Currently, students enrolled for the 2019-2020 school year in the Conservatory of Performing Arts (COPA) pay $19,870 per semester, and students in the Rowland School of Business and the Schools of Arts and Sciences, Communication and Education pay $15,590 per semester.
For the 2020-2021 school year, students in COPA will pay $20,740 per semester, a $870 increase from the previous cost per semester. Students in the other schools will pay $16,280 per semester, a $690 increase.
Hennigan says about 1.2% of the increase is financial aid increases directly for students.
93% of Point Park students receive financial aid, according to Hennigan, and the university’s website says 99% of the incoming freshmen for the 2019-2020 school year received financial aid.
“My conversation with most students is that they understand that tuition will increase,” Hennigan said. “We’re particularly focused on students who have a change of life circumstance that would require a review of their individual financial aid package.”
Hennigan says the university considers a parent losing a job, a parent’s death or a divorce as a life changing circumstance. If a student experiences a situation of this kind, they have the opportunity to file an appeal.
Every student has their own financial aid package based on their individual circumstances, according to Hennigan.
In addition to financial aid increases, roughly half of the tuition raise is set to go towards general operating expense increases, according to Hennigan. This includes faculty and staff salaries, healthcare, electric and other utilities.
A lot of people review a tuition increase before it is finally decided, according to Hennigan, including Finance and Operations staff, Senior Vice President of Finance and Operations Bridget Mancosh and the university’s Board of Trustees.
“It’s a months long process to create the annual operating budget for the university,” Hennigan said.
The individuals involved consider multiple factors when raising tuition, according to Hennigan.
“Have we been prudent with student money,” Hennigan said, “Are we spending it wisely? Are we getting the most out of our expenses? Have we diversified our revenue streams? Where do we fall in the marketplace of schools that we compare ourselves to?”
A significant portion of the tuition increase, 1.2%, will fund the first phase of a campus-wide Informational Technology upgrade.
According to Hennigan, the IT upgrade will cost close to $3 million over three years, and one phase of the project will be completed each year. Year one will focus on the core and distribution pieces of the network.
“The first year, we’re focusing on the core of the infrastructure,” Director of IT Infrastructure Aaron Seymour said. “Kind of a typical network model is you have the core…the central operations piece. That’s where your Internet connection comes in. Expanding out from that, you have what we call the distribution layer, which is the portion of the network that feeds connectivity to individual buildings around campus.”
Year two will focus on the access layer, “the part where everybody basically connects into the network,” according to Seymour. Seymour also said that beginning with the core is the best place to start because it will “provide the best platform to build on from a security and from a performance standpoint.”
Seymour said that IT is currently in the process of purchasing all of the equipment for phase one, and it will be ready to implement this upcoming summer.

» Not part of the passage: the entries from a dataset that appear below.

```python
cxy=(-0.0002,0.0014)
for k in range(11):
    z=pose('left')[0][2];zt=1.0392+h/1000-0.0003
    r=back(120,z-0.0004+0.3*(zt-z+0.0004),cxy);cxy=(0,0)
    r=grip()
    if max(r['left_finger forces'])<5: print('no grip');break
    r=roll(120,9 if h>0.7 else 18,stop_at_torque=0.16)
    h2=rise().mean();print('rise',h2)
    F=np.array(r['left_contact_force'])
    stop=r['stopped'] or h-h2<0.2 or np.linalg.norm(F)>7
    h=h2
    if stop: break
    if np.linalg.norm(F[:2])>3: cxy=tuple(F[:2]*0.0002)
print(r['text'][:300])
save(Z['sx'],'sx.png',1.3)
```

Upgrading the system during the summer will minimize the effects on students using technology around campus.
“A lot of this work will happen over the summer at times when there’s a relatively small number of students on campus, breaks and then off hours,” Seymour said. “Some of the pieces we need to replace are pretty critical pieces of infrastructure, so there will be planning. There will be some announcements that go out in advance before anything happens.”
Students will notice incremental improvements after the first summer due to more capacity in the core infrastructure, but the more noticable changes will come in year two, according to Seymour.

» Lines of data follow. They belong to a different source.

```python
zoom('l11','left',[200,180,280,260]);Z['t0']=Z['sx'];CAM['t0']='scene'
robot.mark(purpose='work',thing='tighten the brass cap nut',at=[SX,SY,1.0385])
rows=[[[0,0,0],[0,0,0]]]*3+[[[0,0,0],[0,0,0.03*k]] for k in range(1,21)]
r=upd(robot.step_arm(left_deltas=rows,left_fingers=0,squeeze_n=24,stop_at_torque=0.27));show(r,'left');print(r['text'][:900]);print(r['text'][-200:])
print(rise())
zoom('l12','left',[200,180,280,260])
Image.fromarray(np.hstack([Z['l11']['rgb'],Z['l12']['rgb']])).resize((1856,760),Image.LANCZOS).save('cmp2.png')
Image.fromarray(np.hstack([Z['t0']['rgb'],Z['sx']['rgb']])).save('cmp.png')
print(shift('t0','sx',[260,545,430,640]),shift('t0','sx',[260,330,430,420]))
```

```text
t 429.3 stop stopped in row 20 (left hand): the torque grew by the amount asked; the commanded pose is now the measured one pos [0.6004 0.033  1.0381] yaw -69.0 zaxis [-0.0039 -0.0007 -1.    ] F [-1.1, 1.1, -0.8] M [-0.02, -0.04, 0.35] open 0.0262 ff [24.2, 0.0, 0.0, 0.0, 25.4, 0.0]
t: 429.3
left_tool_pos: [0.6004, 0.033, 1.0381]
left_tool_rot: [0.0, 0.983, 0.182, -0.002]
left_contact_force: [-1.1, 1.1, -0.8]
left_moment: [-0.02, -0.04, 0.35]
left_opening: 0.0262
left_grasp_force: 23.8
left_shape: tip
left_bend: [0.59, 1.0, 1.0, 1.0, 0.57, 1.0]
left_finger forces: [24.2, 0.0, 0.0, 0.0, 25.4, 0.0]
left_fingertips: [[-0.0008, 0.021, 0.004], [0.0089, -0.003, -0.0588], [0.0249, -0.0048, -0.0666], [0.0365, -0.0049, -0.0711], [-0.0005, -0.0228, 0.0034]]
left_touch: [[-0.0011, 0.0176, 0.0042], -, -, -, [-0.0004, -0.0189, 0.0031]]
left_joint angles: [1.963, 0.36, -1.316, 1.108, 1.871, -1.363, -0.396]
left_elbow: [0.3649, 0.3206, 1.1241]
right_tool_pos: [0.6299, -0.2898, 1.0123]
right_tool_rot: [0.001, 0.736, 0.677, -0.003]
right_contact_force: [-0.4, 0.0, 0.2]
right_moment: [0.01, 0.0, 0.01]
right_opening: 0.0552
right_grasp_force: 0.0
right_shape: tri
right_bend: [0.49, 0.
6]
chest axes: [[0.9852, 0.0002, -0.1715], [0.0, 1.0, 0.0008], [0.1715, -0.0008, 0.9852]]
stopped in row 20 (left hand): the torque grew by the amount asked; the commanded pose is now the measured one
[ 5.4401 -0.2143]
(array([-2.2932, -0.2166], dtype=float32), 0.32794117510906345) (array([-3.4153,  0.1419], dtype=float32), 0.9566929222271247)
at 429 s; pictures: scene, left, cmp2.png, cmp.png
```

The university has not undergone an entire infrastructure upgrade since 2012, according to Seymour. Tim Wilson, Assistant Vice President of IT, is determined to give students a reliable network with the three-year upgrade.

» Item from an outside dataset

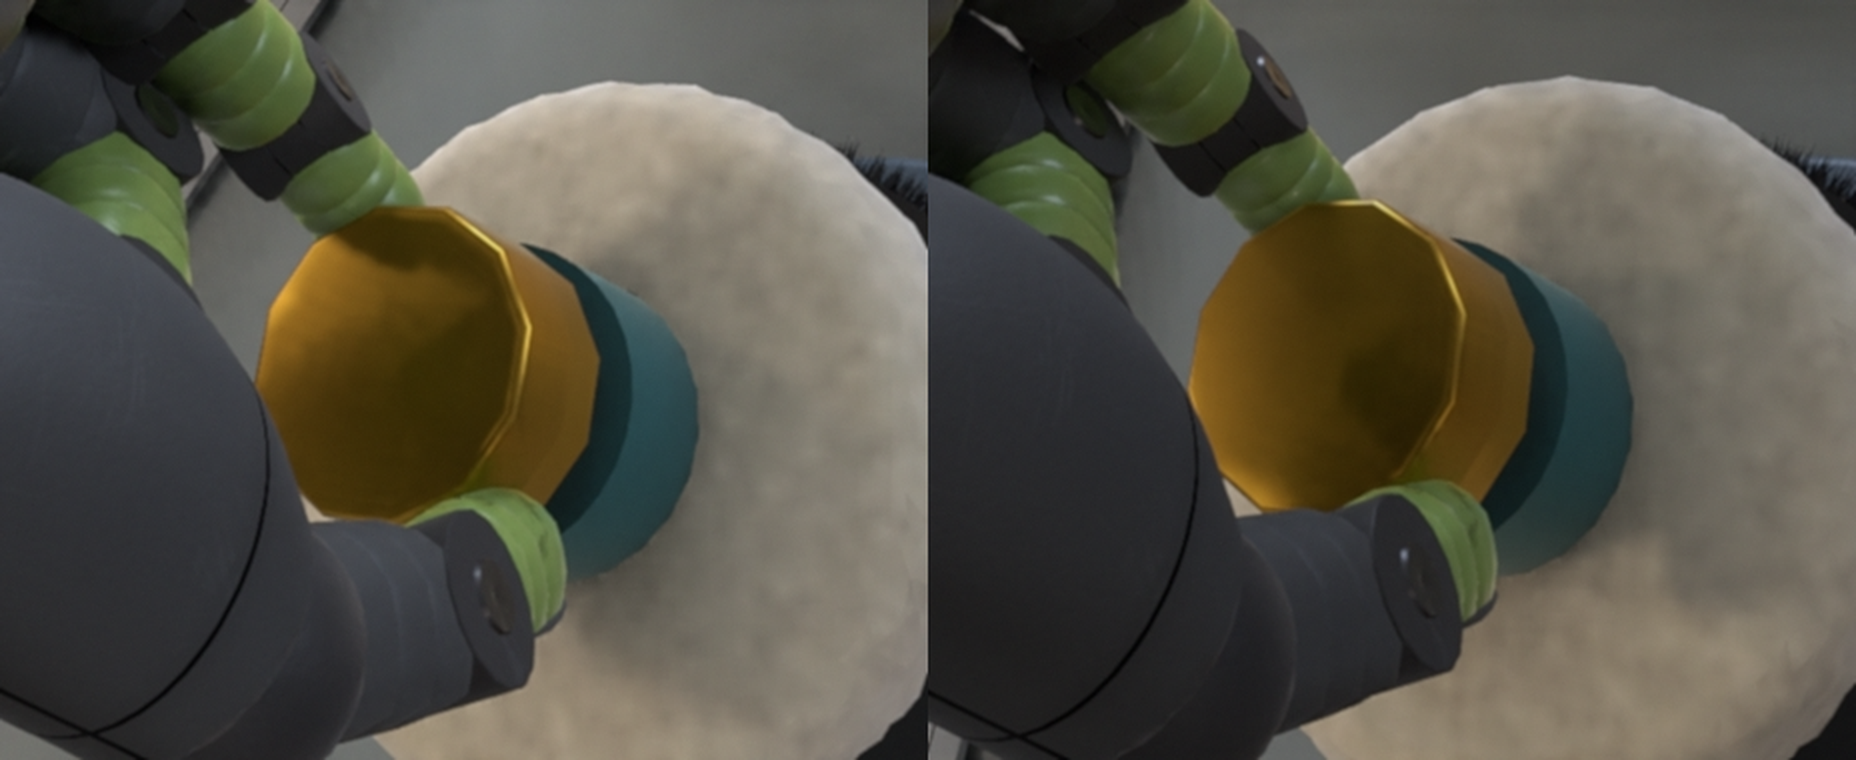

“We want to deliver a technical infrastructure that is reliable,” Wilson said. “You shouldn’t be asking yourselves, ‘I wonder if it’s going to work.’ That should never cross your mind. You should just expect it.”
Students bring an average of three to four different devices to campus and connect to the network, according to Wilson. Aside from computers, Wilson says students bring game systems, TVs, smart TVs, iPhones and Android phones.
Other technology across campus operates on the network, including washers and dryers, security cameras and the scanners the campus community uses to scan their IDs for access to buildings.
“Those are all network devices today,” Wilson said. “A lot of our locks on campus are computer chips and computer-operated anymore. The digital signs you see all over campus all sit on a network. All of that flows back through, in some way, shape or form, this department, and we are expected to make it work in its entirety.”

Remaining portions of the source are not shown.